Bisnis.com, JAKARTA — Pimpinan Pusat Muhammadiyah menolak rencana penerapan Pajak Pertambahan Nilai (PPN) untuk bidang pendidikan sebagaimana tertuang dalam rancangan Undang-Undang Revisi UU No 6 Tahun 1983 tentang Ketentuan Umum dan Tata Cara Perpajakan.
Ketua Umum PP Muhammadiyah Haedar Nashir menegaskan rencana penerapan PPN bidang pendidikan tersebut jelas-jelas bertentangan dengan jiwa konstitusi UUD 1945 Pasal 31 Pendidikan dan Kebudayaan. Pada ayat dua pasal itu mengamanatkan setiap warga negara wajib mengikuti pendidikan dasar dan pemerintah wajib membiayaianya.
“Ormas keagamaan seperti Muhammadiyah, NU, Kristen, Katholik, dan sebagainya justru meringankan beban dan membantu pemerintah yang semestinya diberi penghargaan, bukan malah ditindak dan dibebani pajak yang pasti memberatkan. Kebijakan PPN bidang pendidikan jelas bertentangan dengan konstitusi dan tidak boleh diteruskan,” kata Haedar melalui keterangan tertulis, Sabtu (12/5/2021).
Menurut Haedar, pemerintah dan DPR semestinya mendukung kemudahan organisasi kemasyarakatan yang menyelenggarakan pendidikan secara sukarela dan berdasarkan semangat pengabdian untuk mencerdaskan kehidupan bangsa.
“Jika kebijakan PPN itu dipaksakan untuk diterapkan, maka yang nanti akan mampu menyelenggarakan pendidikan selain negara yang memang memiliki APBN, justru para pemilik modal yang akan berkibar dan mendominasi, sehingga pendidikan akan semakin mahal, elitis, dan menjadi ladang bisnis layaknya perusahaan,” ujarnya.

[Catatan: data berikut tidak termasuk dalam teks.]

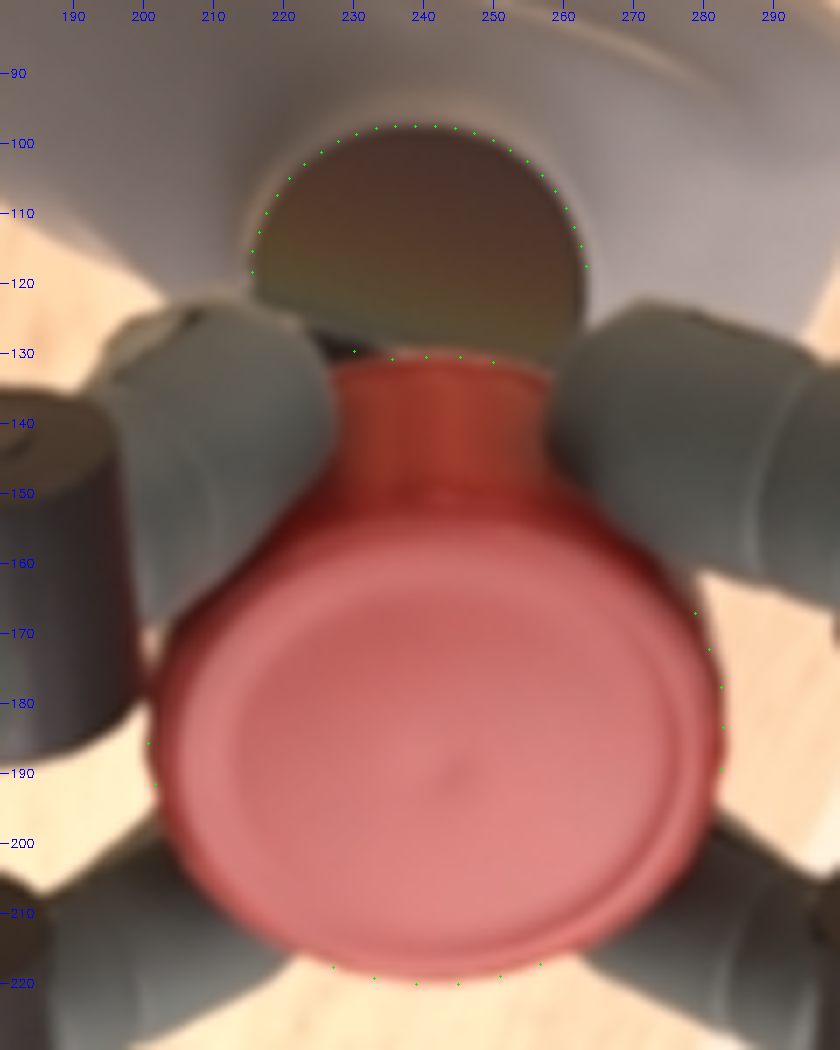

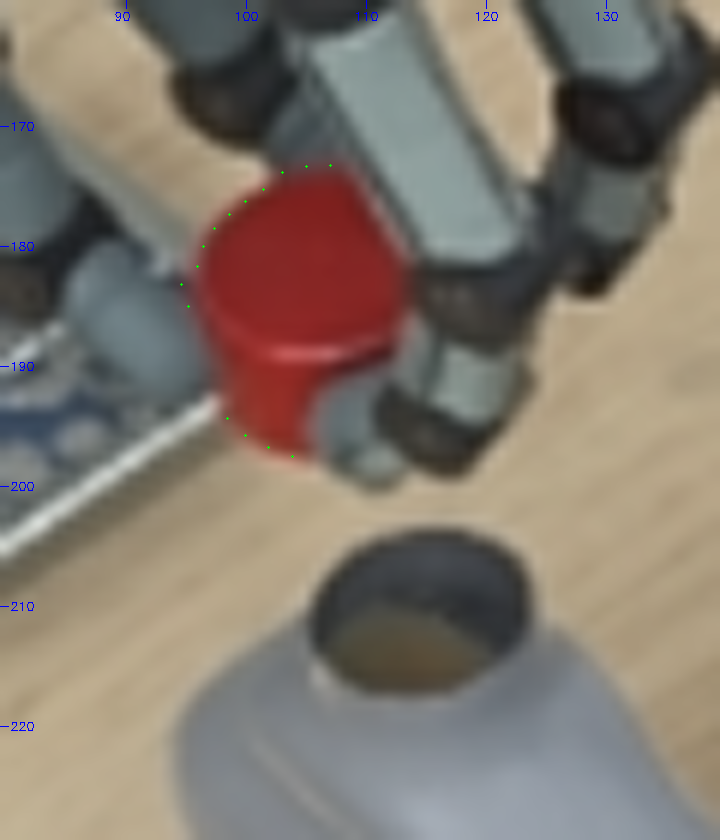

Sebelumnya, Staf Khusus Menteri Keuangan (Menkeu) Bidang Komunikasi Strategis Yustinus Prastowo mengatakan bahwa pemerintah tengah membuat rezim pungutan yang adil, yakni mempersiapkan pengenaan pajak pertambangan nilai (PPN) mulai dari sembako hingga pendidikan. Akan tetapi tidak akan dilakukan dalam waktu dekat.
“Pemerintah berkomitmen melakukan penyesuaian-penyesuaian tidak akan terjadi di masa pandemi tapi tunggu saat ekonomi pulih. Sekarang kita siapkan semuanya,” kata Yustinus melalui diskusi virtual, Jumat (11/6/2021).
Yustinus menjelaskan bahwa saat ini ada 15 negara menggunakan instrumen PPN dalam merespons Covid-19 untuk mengoptimalisasi peneriman sebagai bagian dari pergeseran kebijakan.
Akan tetapi, pemerintah tidak akan melakukannya karena melihat kondisi ekonomi yang masih sulit. Anggaran pendapatan dan belanja negara (APBN) menjadi instrumen yang bekerja keras untuk membantu masyarakat terdampak pandemi.